Aku dibawa masuk ke rumah itu, aku menduga kalau itu adalah bukan hanya sekedar rumah, tapi juga tempat les piano. Mungkin ada beberapa murid lainnya di dalam sana, syukurlah kalau begitu, setidaknya aku tidak sendiri.

Entah kenapa aku sangat gugup, sangking gugupnya bibirku terasa kering. Aku mengikuti langkah seorang pria sebut saja dia Damian, dia yang selalu mengantarkan ku ke sekolah dan kemana saja.

Sampai kita akhirnya tiba di depan pintu rumah itu. Pintu itu terbuka menampakkan seorang pria tua mungkin umurnya sama dengan Papa. Dia menyambut aku dan Damian dengan begitu ramah.

“Kamu Azel?” Tanyanya.

Aku pun mengangguk dan memberikan senyuman ramah.

“Saya Azel Khaisan Adhitama, salam kenal.”

Dia ikut tersenyum kemudian merangkul ku ke dalam, anehnya Damian tidak ikut ke dalam. Aku dirangkul hingga sampai ke ruang tengah, aku berhadapan dengan seseorang yang sepertinya aku kenal.

Bukan sepertinya, tapi aku memang begitu mengenal dia. Segera aku berbalik badan untuk memastikan.

“Rainan!” Seruku memanggil nama dia.

Ya, aku yakin dia adalah Rainan, sahabat serta saudara ku dulu di panti asuhan. Aku yakin aku tidak keliru. Wajahnya sangat sama, bedanya dia terlihat murung sekarang.

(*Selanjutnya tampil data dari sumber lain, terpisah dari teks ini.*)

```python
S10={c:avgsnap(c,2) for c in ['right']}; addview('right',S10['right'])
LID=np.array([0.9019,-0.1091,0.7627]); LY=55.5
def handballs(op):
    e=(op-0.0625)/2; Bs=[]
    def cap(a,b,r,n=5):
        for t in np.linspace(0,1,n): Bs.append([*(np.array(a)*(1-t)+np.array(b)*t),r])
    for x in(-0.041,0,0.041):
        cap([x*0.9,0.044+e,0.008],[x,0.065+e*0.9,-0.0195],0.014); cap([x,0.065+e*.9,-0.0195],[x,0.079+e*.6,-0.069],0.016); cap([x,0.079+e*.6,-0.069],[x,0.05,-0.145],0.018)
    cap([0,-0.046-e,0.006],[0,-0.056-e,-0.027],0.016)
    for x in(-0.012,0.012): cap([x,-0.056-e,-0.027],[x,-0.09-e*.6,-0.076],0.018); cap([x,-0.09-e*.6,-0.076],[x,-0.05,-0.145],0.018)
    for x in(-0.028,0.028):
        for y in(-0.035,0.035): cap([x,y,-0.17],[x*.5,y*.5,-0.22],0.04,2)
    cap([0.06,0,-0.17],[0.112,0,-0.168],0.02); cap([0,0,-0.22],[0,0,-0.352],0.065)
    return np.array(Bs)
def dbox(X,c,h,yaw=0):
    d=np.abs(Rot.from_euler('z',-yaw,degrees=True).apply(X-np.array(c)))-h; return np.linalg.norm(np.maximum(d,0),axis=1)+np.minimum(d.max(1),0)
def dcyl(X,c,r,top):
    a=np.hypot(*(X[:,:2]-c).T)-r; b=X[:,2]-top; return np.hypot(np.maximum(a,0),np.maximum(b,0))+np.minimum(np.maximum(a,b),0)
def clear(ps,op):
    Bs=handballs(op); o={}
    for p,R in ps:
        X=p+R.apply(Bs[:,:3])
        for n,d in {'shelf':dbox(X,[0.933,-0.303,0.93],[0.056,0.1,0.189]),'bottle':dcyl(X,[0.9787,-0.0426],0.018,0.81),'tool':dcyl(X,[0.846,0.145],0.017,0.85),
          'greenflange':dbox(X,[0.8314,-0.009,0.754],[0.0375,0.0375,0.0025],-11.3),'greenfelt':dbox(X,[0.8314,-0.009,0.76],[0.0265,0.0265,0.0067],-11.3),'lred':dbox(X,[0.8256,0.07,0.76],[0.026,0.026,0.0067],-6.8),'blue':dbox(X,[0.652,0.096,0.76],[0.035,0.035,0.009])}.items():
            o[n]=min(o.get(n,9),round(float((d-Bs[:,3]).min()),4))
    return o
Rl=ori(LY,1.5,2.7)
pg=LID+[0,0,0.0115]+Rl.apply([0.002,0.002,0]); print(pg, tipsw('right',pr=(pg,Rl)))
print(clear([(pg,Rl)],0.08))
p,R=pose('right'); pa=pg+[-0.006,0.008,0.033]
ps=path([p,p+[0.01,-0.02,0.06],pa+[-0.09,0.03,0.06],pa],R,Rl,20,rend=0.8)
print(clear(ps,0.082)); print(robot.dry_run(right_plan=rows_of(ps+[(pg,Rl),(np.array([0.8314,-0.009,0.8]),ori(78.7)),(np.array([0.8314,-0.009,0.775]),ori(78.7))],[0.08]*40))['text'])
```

Anehnya dia tidak menoleh, apa ada yang salah? Aku yakin kalau dia itu Rainan. Bahkan sampai dia keluar dari pintu pun dia tidak menoleh.

Aku yakin dia Rainan, tapi aku tidak yakin dia adalah Rainan yang dulu. Rainan yang selalu mendengarkan panggilanku walau dia tahu aku akan jahil kepadanya.

#

Butuh waktu lama agar aku diizinkan masuk ke dalam rumah pohon milik Rayna. Tapi, akhirnya aku pun masuk setelah berdebat panjang dengan Rayna.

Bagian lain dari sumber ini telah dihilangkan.